報告者1:佐藤孝一(日本大学大学院 総合社会情報研究科)

「コロナ禍における方言エールの類型の実態調査-日本語学習者の方言理解促進を目指して-」

 地震や水害などの自然災害で被災した地域では、その地域の方言を使って、人々を励まし鼓舞するメッセージを掲げることがある。このような方言の活用は「方言エール」「方言スローガン」と呼ばれている。2011年の東日本大震災や2016年の熊本地震の被災地も例外ではなく、「けっぱれ!岩手」「がんばるけん!熊本」といった方言エールが被災地域の商店街などに掲げられていた。

 2020年に始まった新型コロナウィルスの感染拡大においても、方言を用いた「エール」や「スローガン」が見られるが、それら二つの類型とは異なるものも見られるようになった。そこで、東日本大震災と熊本地震の後とコロナ禍で見られた方言エールや方言スローガンの共通点と相違点を調査・分析した。東日本大震災と熊本地震で見られた主要な類型は「エール/スローガン+地名」だったが、この類型はコロナ禍においては見ることができなかった。また、コロナ禍では、ウィルス感染の拡大予防の観点から、短文を使ったエールやスローガンだけではなく、文章によるメッセージも見られるようになった。

 方言は標準語よりもメッセージを聞いている人や見ている人々を元気づけたり、親近感を与えたり、心に強く響かせることができる。しかし、使い方を間違うと強い否定感を与える場合もある。このような方言の活用方法やその方言から与えられる印象を理解することは、日本語学習者にとって重要な学習要素である。なぜならば、日本国内で日本語を学習する外国人は、学習者としてだけでなく日本社会の生活者としての一面も持っており、特に地方で生活する日本語学習者にとって、方言理解は地域コミュニティと繋がりにも影響を及ぼすかもしれないからである。

キーワード 言語景観、方言教育、日本語教育、コロナ禍、方言エール


報告者2:藤田ラウンド幸世(国際基督教大学)

「消滅危機言語、宮古語のビジュアル・エスノグラフィー:言語の再活性化への協働実践」

 21世紀の日本社会では大きく分けて、1)先住民言語のアイヌ語と琉球王国時代からの琉球諸語、2)オールドカマー母語であった韓国語や中国語、3)ニューカマーの母語であるポルトガル語やスペイン語、4)非漢字圏のニューカマー移民の母語、フィリピン語やネパール語などのアジアの言語、5)書記言語でも音声言語でもない「手話言語」が現存し、「日本語」以外の多様な言語が日々使われている(Fujita-Round& Maher, 2017)。

 本発表では、その中でも、「消滅危機言語」と名指されている琉球諸語の一つ、宮古語の、言語の再活性化の可能性を探る縦断的な調査を基に消滅危機言語の「見える化」と言語の再活性化における協働実践について考察する。
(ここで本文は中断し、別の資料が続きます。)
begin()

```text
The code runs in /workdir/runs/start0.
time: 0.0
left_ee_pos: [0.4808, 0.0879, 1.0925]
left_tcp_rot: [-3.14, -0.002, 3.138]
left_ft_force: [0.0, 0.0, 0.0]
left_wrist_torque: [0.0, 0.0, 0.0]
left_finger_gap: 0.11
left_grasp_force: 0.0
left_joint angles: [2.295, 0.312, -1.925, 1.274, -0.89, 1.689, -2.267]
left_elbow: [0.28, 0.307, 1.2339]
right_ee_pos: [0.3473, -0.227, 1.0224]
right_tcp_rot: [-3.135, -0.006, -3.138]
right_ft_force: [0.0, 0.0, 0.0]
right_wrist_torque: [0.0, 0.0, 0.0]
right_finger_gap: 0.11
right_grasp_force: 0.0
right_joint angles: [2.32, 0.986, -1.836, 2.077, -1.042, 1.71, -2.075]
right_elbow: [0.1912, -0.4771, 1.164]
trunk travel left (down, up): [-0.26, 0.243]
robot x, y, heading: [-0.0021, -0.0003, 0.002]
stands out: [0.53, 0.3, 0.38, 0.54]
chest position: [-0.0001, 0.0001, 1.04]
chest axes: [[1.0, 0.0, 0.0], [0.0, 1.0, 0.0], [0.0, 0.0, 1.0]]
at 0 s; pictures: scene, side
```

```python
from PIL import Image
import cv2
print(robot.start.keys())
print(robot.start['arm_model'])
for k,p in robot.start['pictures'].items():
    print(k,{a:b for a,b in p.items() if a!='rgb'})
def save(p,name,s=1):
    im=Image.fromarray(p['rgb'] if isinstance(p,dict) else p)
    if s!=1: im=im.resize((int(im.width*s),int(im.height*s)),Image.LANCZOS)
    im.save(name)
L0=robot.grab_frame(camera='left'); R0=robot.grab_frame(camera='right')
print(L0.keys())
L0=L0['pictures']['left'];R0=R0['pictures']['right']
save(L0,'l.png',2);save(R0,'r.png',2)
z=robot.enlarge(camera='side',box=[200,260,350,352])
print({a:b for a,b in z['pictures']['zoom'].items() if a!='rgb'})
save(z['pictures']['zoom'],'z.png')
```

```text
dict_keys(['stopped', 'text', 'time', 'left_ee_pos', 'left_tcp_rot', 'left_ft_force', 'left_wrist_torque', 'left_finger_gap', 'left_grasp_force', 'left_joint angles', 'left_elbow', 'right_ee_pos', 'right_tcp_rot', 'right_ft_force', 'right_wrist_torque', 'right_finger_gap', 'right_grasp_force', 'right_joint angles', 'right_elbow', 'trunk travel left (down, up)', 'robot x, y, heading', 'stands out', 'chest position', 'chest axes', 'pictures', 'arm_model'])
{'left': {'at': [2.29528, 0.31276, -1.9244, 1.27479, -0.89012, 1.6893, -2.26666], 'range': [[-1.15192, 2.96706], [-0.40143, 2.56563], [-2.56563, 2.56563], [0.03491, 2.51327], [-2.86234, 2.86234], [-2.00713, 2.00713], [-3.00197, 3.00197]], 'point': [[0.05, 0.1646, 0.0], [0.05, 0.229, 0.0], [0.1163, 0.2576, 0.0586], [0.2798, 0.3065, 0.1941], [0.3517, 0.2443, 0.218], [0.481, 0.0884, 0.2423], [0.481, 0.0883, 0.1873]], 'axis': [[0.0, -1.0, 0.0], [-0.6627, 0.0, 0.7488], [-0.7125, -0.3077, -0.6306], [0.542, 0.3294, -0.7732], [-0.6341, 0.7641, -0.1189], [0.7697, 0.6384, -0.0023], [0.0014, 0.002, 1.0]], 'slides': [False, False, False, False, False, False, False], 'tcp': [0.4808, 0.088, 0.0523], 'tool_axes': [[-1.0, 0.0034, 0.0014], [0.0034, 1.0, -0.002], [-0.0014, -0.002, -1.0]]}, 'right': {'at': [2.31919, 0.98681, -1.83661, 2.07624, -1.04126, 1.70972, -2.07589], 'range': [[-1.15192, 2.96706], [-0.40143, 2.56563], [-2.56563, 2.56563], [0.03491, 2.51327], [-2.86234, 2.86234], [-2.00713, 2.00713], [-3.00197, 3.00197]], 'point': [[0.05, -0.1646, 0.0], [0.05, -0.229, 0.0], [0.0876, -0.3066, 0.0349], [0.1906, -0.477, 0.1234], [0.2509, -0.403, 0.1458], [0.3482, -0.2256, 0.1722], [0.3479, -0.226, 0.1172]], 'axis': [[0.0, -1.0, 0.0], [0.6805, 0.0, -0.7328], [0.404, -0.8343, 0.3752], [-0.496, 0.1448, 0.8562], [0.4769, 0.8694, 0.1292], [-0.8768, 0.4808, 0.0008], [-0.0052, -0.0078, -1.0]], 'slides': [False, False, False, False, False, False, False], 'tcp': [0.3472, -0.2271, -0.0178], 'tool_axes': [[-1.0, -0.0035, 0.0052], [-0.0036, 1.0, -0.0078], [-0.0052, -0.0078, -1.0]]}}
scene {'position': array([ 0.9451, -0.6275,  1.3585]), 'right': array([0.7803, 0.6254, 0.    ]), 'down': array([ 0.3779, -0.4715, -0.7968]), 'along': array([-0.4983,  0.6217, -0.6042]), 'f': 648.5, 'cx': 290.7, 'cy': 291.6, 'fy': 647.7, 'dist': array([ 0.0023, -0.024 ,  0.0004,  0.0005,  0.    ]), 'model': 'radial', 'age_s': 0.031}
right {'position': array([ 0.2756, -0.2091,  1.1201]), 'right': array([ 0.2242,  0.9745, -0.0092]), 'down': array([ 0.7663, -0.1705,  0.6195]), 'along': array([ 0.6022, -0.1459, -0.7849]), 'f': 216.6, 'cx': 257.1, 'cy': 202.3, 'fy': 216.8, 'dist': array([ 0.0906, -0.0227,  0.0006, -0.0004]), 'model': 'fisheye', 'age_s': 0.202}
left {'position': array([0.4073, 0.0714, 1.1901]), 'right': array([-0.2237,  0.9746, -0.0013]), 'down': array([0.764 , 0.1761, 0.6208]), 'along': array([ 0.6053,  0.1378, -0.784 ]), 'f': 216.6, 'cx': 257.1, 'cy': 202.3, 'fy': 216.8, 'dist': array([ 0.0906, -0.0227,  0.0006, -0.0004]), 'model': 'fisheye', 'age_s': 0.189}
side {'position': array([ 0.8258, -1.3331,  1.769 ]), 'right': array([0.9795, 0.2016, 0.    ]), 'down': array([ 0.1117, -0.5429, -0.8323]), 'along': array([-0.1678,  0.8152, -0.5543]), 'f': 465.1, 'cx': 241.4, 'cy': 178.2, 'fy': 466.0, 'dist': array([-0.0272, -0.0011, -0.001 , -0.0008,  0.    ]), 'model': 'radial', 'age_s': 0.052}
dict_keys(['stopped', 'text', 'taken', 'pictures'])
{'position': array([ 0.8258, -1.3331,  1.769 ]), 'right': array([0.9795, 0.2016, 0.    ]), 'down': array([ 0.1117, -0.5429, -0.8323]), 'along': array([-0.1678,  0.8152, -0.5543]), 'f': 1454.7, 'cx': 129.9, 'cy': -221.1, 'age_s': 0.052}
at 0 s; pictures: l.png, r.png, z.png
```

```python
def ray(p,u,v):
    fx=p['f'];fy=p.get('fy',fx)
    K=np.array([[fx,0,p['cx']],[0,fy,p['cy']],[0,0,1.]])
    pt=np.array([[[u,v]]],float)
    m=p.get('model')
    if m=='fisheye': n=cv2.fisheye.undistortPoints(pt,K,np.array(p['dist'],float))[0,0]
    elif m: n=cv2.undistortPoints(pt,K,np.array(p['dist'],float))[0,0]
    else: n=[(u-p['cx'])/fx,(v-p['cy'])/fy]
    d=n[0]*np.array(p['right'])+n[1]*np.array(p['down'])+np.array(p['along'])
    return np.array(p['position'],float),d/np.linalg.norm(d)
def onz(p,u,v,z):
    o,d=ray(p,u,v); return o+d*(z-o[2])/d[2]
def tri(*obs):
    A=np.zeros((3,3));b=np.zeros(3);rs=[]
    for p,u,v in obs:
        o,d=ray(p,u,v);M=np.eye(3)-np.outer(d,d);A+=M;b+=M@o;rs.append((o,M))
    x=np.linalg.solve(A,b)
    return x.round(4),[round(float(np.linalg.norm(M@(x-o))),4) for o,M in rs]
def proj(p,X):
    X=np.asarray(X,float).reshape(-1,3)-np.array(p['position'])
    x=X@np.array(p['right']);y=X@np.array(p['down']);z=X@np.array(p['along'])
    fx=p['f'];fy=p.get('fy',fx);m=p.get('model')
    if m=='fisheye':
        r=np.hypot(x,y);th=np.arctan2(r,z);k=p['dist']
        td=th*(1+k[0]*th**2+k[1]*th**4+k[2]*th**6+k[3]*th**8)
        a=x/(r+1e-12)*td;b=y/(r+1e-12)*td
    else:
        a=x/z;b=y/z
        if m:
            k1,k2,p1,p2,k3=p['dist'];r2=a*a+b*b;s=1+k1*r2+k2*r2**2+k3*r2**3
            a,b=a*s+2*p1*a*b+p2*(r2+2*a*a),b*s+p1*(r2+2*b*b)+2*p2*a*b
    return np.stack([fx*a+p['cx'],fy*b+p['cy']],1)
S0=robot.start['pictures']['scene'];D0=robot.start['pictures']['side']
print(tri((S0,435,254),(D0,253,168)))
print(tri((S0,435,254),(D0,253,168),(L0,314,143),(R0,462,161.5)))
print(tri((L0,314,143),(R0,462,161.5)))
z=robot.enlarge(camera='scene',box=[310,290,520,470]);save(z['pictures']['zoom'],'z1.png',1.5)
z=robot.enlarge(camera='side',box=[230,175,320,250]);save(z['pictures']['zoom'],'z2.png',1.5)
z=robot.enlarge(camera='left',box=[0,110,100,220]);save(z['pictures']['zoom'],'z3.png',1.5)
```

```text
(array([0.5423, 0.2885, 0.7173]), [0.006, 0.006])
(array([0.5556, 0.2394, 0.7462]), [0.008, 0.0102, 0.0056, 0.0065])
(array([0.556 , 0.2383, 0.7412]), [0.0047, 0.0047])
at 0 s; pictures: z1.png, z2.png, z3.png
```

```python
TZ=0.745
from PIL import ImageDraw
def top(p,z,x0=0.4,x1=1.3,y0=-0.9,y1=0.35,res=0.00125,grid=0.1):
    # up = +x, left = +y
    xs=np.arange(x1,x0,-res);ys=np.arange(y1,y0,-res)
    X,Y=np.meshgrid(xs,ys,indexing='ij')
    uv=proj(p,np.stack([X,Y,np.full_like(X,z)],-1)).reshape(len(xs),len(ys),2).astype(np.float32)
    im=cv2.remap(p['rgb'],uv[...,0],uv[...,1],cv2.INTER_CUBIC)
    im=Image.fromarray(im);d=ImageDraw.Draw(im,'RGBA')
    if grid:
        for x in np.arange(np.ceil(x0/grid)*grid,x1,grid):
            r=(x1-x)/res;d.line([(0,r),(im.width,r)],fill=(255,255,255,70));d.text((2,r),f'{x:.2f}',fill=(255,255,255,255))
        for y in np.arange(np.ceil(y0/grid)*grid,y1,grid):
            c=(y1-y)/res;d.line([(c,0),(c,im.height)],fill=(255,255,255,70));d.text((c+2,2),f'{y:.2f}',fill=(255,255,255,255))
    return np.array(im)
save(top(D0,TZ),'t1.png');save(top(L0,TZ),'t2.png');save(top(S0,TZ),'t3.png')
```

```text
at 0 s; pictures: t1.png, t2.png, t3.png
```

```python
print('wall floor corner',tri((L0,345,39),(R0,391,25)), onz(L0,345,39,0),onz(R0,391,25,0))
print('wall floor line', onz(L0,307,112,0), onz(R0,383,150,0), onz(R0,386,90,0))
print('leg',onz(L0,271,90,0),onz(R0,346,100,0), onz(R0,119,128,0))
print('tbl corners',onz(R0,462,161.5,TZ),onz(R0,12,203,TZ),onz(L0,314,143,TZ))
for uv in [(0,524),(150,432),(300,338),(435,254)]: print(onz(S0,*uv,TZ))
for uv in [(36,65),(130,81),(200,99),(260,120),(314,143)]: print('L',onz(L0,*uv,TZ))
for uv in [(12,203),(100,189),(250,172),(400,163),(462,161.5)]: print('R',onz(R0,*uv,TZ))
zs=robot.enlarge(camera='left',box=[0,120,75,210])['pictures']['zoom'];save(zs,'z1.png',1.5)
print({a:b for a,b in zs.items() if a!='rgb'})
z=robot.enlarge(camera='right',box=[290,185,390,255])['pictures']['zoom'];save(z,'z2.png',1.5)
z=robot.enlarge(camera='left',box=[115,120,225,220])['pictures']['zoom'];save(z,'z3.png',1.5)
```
 映像化に至るまでには、2012年からの宮古島市での小学校や中学校での授業実践や意識調査、また、そこから発展した一つの集落でのフィールドワークがある。フィールドワークの中で、試行錯誤を重ね、インタビュー対象者である宮古語の話者を映像で記録をするビジュアル・エスノグラフィーとそのアーカイブ化に至った。音声言語である宮古語を映像で話者ごとの生データといった言語の「ドキュメンテーション」ではなく、この映像を言語の再活性化のためのドキュメンタリー映画にすることを踏まえ、アクティブなインタビューを2015年から2017年に行い、撮影した。

 本調査地の宮古島市のある琉球弧の近代史を振り返るときに、消滅危機言語と名指されるまでになった背景として、明治期の標準語政策や太平洋戦争、また、アメリカ合衆国の占領下に置かれた歴史が沖縄県の人々の言語に対する態度に影響を及ぼしている。このような20世紀に起きたマクロの言説については数々の先行研究の蓄積がある。本研究ではミクロなレベルで、宮古島市の現在の島民の人達と、言語の再活性化の取り組みを協働するという行為が宮古島市の人々が20世紀を超えることにつながるのではないかと捉え、実践したものである。